The most famous part of this long trip is undoubtedly the time spent in the Galapagos islands. It was here, amongst this tightly-grouped cluster of islands, that Darwin saw the famous finches, the giant tortoises and other species that varied from island to island.

On his return to England, Charles turned his mind immediately to marriage and, being used to careful observation, consideration and making notes, he famously wrote a list which is still relevant today about the pros and cons of marriage. Once he decided it was a good thing, he set about finding a wife and through family relationships, met and married Emma Wedgwood, who was in fact his cousin.

They settled in a Down House, a large family house in Kent which you can still visit today and raised their 10 children although 3 of them were sadly to die before reaching adulthood. Charles was an exemplary father, taking real pleasure in playing with his children, something that men of his class at the time were not accustomed to doing.

It took almost 20 years before Charles Darwin published his celebrated theory, On the Origin of the Species. And why did he publish it? Because after working on this theory for so long, he one day received a package from another naturalist, Alfred Wallace, outlining almost exactly the same theory. Realising that his life’s work would be credited to someone else, he chose to publish, with Wallace’s wholehearted support.

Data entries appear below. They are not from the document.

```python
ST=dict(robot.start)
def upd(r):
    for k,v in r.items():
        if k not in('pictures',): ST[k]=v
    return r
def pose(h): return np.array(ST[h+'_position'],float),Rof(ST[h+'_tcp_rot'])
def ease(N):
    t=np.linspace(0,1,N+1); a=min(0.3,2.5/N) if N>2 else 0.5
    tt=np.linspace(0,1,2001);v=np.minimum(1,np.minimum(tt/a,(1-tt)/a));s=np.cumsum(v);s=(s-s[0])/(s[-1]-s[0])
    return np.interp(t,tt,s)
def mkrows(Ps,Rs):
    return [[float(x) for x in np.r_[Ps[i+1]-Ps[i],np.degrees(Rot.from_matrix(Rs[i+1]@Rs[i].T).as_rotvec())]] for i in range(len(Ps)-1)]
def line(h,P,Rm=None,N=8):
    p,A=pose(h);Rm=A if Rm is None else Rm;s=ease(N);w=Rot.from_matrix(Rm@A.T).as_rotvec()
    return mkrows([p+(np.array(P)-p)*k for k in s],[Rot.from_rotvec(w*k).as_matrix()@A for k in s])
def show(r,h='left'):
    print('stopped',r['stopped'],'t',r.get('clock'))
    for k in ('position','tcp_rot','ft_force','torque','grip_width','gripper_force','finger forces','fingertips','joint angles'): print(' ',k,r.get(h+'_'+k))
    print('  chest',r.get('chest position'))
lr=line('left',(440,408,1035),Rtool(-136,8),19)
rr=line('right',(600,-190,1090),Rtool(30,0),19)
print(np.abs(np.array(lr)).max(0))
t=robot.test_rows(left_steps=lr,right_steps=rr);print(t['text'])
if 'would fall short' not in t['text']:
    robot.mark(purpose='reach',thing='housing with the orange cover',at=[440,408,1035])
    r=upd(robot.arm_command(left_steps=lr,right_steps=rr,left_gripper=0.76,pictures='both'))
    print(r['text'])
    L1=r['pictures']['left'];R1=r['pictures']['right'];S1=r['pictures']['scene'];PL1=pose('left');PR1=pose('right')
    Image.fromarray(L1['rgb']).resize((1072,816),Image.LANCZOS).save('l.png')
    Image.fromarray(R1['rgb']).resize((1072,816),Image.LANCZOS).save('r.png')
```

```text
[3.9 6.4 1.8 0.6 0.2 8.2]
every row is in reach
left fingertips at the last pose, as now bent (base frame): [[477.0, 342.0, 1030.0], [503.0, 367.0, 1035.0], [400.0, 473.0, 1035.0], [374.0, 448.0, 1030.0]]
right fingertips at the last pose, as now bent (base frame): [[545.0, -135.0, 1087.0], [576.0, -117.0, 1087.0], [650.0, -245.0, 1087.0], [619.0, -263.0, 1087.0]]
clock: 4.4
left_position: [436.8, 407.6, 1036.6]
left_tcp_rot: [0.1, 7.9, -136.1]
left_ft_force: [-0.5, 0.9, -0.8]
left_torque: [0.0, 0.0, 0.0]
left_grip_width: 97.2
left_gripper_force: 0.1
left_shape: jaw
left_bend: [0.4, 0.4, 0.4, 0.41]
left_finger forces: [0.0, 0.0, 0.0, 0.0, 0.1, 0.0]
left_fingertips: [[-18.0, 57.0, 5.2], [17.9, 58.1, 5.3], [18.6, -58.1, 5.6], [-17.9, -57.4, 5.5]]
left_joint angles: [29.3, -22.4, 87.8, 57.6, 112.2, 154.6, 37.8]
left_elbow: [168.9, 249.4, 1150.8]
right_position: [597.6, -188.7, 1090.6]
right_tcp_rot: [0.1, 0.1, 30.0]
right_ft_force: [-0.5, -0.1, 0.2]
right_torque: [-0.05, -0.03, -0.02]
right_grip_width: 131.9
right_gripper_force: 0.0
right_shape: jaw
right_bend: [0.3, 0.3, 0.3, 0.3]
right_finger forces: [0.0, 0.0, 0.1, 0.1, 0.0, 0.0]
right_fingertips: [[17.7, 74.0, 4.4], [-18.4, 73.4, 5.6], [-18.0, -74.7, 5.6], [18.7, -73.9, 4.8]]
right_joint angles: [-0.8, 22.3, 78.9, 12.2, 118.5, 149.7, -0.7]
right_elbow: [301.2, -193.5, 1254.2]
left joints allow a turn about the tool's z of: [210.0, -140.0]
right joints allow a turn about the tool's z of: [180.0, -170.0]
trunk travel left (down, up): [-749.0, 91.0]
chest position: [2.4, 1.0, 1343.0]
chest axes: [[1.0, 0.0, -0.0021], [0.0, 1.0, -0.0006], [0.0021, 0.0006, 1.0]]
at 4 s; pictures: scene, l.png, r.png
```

There was a huge outcry when the book appeared, as its ideas shook the Victorian society to its foundations. At that time, nothing had ever contradicted the absolute and literal truth of the Genesis story. Darwin’s ideas made some people begin to look at the world in a different way.

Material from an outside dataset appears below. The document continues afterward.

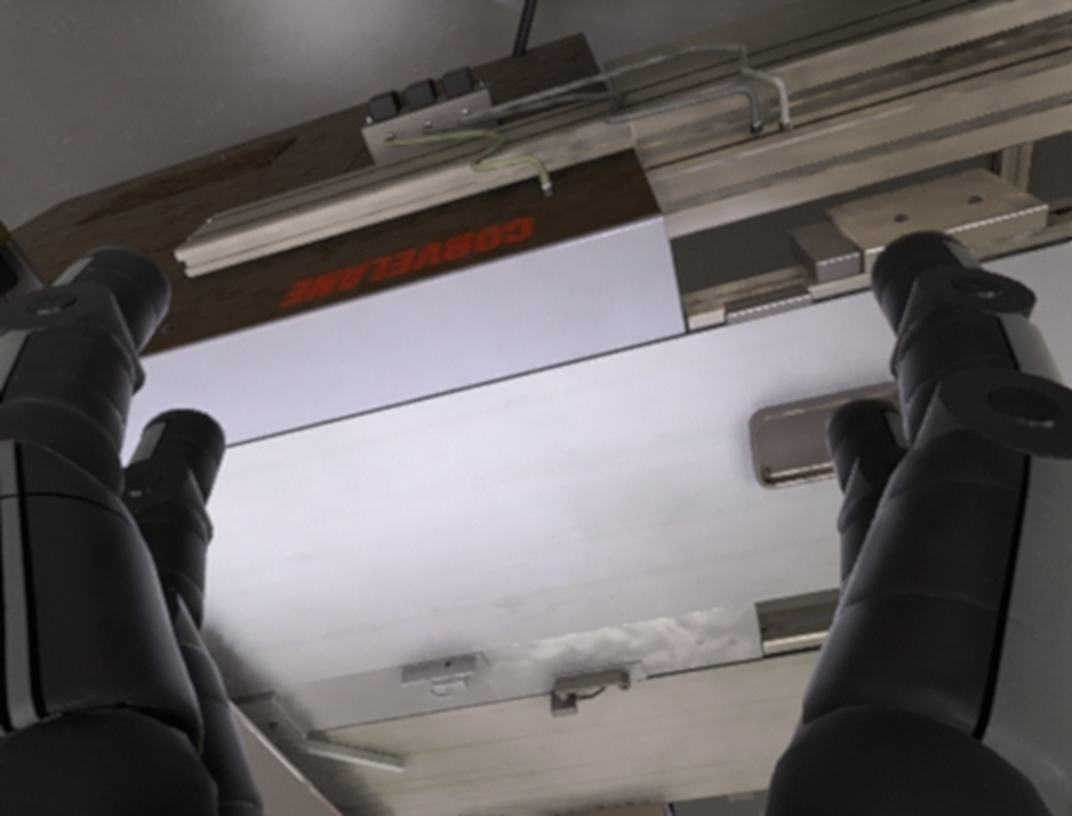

Darwin himself was a shy and retiring man who didn’t court controversy so he stayed quietly at home while the arguments raged. He wrote 14 books and numerous papers on subjects as varied as barnacles, earthworms and the Beagle journey. He had always fought ill health, ever since returning from his long voyage and at the age of 73, he died at Down House, surrounded by family members. They had wanted a small, simple funeral at home but the leading scientists of the day persuaded them that Charles Darwin was worthy of a much greater honour and he was laid to rest in Westminster Abbey, a few feet away from the tomb of Isaac Newton.